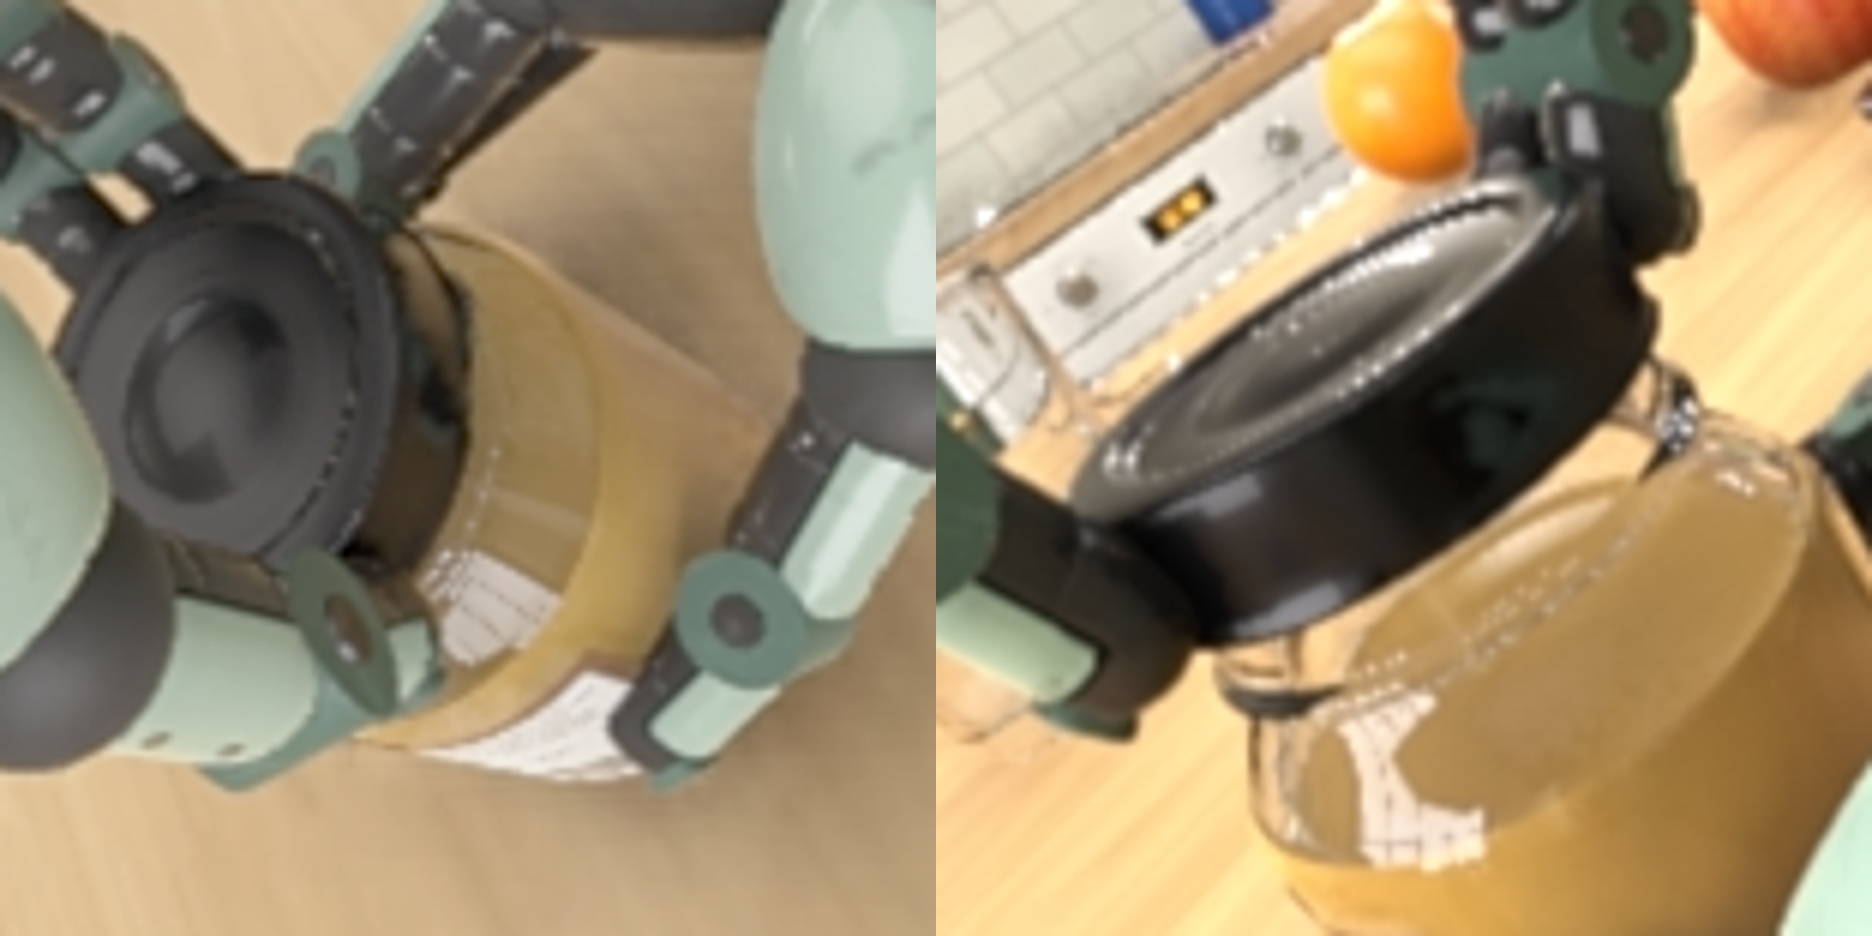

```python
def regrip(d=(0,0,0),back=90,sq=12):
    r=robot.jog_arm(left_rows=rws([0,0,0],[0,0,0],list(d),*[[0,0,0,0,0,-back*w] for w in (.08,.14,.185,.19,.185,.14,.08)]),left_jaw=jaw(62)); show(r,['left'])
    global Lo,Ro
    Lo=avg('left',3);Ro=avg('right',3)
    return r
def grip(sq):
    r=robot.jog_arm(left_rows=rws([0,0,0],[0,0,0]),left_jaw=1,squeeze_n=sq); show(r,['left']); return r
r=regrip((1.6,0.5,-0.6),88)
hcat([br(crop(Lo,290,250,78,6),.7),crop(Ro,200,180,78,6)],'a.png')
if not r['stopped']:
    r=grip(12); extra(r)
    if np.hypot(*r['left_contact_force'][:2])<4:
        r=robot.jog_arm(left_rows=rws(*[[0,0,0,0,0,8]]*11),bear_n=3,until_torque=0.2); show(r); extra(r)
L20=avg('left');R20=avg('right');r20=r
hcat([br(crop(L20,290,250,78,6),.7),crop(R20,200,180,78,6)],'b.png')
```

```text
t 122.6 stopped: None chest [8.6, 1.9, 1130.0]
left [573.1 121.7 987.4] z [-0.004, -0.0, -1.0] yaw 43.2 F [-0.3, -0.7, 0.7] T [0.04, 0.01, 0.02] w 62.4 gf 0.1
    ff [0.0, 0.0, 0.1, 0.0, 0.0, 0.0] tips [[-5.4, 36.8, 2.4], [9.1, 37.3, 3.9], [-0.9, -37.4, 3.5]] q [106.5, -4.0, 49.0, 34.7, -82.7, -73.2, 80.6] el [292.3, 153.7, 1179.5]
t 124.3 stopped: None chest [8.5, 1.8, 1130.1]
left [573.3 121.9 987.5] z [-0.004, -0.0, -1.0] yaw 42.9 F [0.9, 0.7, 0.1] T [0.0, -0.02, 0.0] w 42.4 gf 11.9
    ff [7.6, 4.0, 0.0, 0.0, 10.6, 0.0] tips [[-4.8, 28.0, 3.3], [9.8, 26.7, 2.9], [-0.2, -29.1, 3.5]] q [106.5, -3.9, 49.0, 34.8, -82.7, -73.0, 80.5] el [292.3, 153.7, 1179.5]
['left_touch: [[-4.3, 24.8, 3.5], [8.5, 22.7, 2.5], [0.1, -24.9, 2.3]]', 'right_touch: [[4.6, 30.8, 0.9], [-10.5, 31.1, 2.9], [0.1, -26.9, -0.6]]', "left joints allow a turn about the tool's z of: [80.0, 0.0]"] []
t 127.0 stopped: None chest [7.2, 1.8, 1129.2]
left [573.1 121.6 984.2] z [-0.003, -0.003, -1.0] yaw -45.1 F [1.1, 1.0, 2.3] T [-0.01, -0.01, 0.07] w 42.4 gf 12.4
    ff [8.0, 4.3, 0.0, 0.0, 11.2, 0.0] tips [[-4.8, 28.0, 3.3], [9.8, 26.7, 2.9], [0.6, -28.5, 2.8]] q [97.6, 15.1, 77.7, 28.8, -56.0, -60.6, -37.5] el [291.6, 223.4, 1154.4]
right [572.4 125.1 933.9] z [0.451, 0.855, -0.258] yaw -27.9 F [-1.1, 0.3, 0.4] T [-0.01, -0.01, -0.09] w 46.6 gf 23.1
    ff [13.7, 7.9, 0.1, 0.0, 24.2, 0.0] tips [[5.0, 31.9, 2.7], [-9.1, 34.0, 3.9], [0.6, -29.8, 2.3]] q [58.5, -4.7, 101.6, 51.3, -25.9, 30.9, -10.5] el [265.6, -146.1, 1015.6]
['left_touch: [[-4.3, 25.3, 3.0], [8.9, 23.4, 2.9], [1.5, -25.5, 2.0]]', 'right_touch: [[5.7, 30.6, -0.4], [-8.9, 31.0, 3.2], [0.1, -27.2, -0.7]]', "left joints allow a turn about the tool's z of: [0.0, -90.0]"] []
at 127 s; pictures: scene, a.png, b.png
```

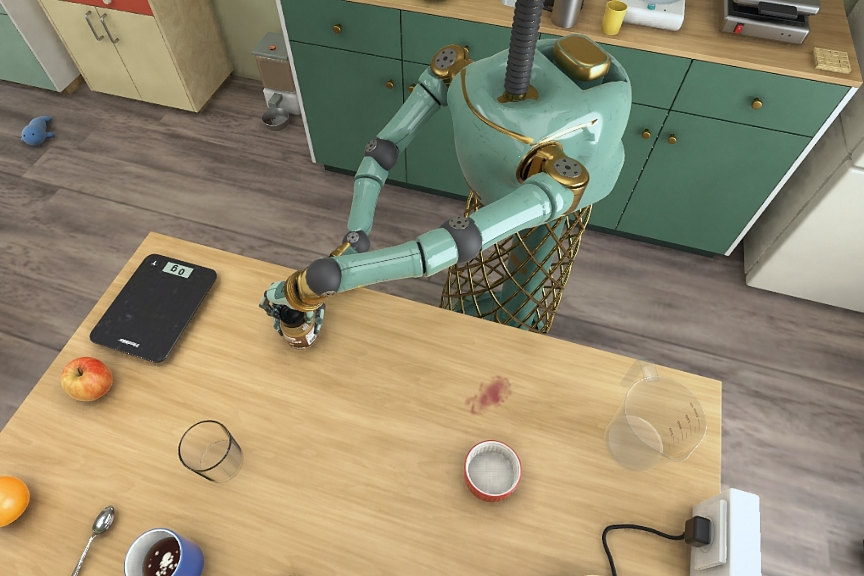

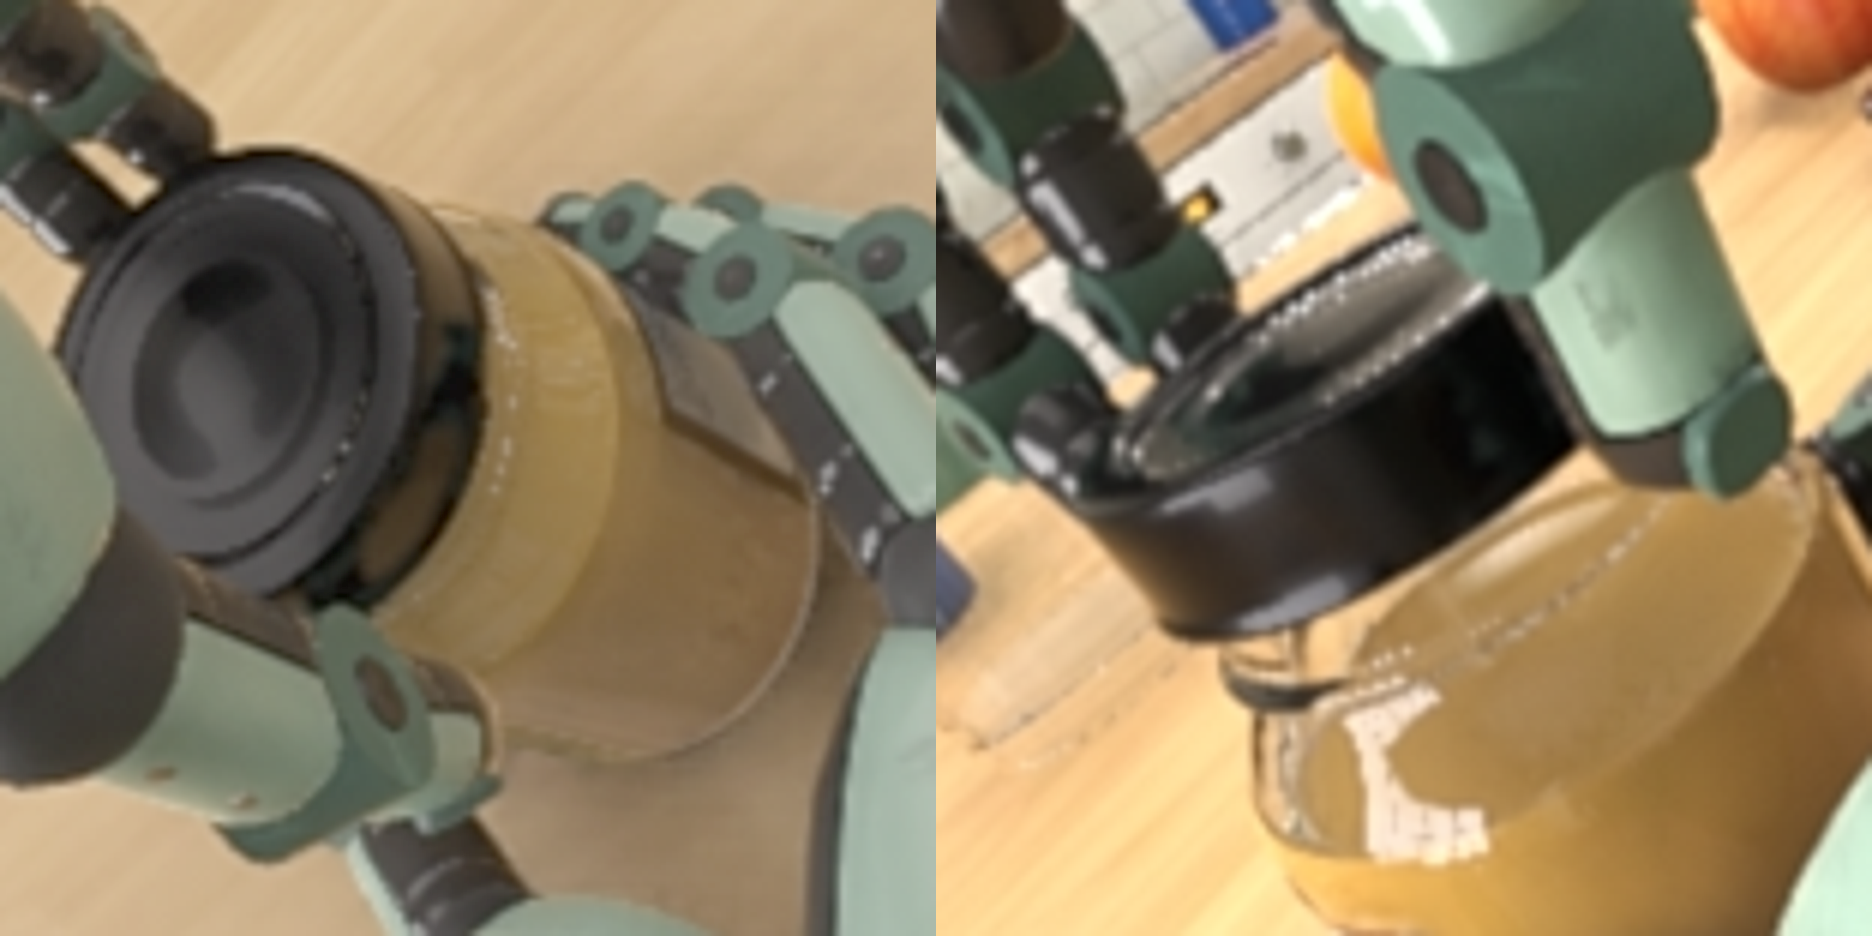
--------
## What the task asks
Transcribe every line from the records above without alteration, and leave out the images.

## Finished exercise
```python
def regrip(d=(0,0,0),back=90,sq=12):
    r=robot.jog_arm(left_rows=rws([0,0,0],[0,0,0],list(d),*[[0,0,0,0,0,-back*w] for w in (.08,.14,.185,.19,.185,.14,.08)]),left_jaw=jaw(62)); show(r,['left'])
    global Lo,Ro
    Lo=avg('left',3);Ro=avg('right',3)
    return r
def grip(sq):
    r=robot.jog_arm(left_rows=rws([0,0,0],[0,0,0]),left_jaw=1,squeeze_n=sq); show(r,['left']); return r
r=regrip((1.6,0.5,-0.6),88)
hcat([br(crop(Lo,290,250,78,6),.7),crop(Ro,200,180,78,6)],'a.png')
if not r['stopped']:
    r=grip(12); extra(r)
    if np.hypot(*r['left_contact_force'][:2])<4:
        r=robot.jog_arm(left_rows=rws(*[[0,0,0,0,0,8]]*11),bear_n=3,until_torque=0.2); show(r); extra(r)
L20=avg('left');R20=avg('right');r20=r
hcat([br(crop(L20,290,250,78,6),.7),crop(R20,200,180,78,6)],'b.png')
```

```text
t 122.6 stopped: None chest [8.6, 1.9, 1130.0]
left [573.1 121.7 987.4] z [-0.004, -0.0, -1.0] yaw 43.2 F [-0.3, -0.7, 0.7] T [0.04, 0.01, 0.02] w 62.4 gf 0.1
    ff [0.0, 0.0, 0.1, 0.0, 0.0, 0.0] tips [[-5.4, 36.8, 2.4], [9.1, 37.3, 3.9], [-0.9, -37.4, 3.5]] q [106.5, -4.0, 49.0, 34.7, -82.7, -73.2, 80.6] el [292.3, 153.7, 1179.5]
t 124.3 stopped: None chest [8.5, 1.8, 1130.1]
left [573.3 121.9 987.5] z [-0.004, -0.0, -1.0] yaw 42.9 F [0.9, 0.7, 0.1] T [0.0, -0.02, 0.0] w 42.4 gf 11.9
    ff [7.6, 4.0, 0.0, 0.0, 10.6, 0.0] tips [[-4.8, 28.0, 3.3], [9.8, 26.7, 2.9], [-0.2, -29.1, 3.5]] q [106.5, -3.9, 49.0, 34.8, -82.7, -73.0, 80.5] el [292.3, 153.7, 1179.5]
['left_touch: [[-4.3, 24.8, 3.5], [8.5, 22.7, 2.5], [0.1, -24.9, 2.3]]', 'right_touch: [[4.6, 30.8, 0.9], [-10.5, 31.1, 2.9], [0.1, -26.9, -0.6]]', "left joints allow a turn about the tool's z of: [80.0, 0.0]"] []
t 127.0 stopped: None chest [7.2, 1.8, 1129.2]
left [573.1 121.6 984.2] z [-0.003, -0.003, -1.0] yaw -45.1 F [1.1, 1.0, 2.3] T [-0.01, -0.01, 0.07] w 42.4 gf 12.4
    ff [8.0, 4.3, 0.0, 0.0, 11.2, 0.0] tips [[-4.8, 28.0, 3.3], [9.8, 26.7, 2.9], [0.6, -28.5, 2.8]] q [97.6, 15.1, 77.7, 28.8, -56.0, -60.6, -37.5] el [291.6, 223.4, 1154.4]
right [572.4 125.1 933.9] z [0.451, 0.855, -0.258] yaw -27.9 F [-1.1, 0.3, 0.4] T [-0.01, -0.01, -0.09] w 46.6 gf 23.1
    ff [13.7, 7.9, 0.1, 0.0, 24.2, 0.0] tips [[5.0, 31.9, 2.7], [-9.1, 34.0, 3.9], [0.6, -29.8, 2.3]] q [58.5, -4.7, 101.6, 51.3, -25.9, 30.9, -10.5] el [265.6, -146.1, 1015.6]
['left_touch: [[-4.3, 25.3, 3.0], [8.9, 23.4, 2.9], [1.5, -25.5, 2.0]]', 'right_touch: [[5.7, 30.6, -0.4], [-8.9, 31.0, 3.2], [0.1, -27.2, -0.7]]', "left joints allow a turn about the tool's z of: [0.0, -90.0]"] []
at 127 s; pictures: scene, a.png, b.png
```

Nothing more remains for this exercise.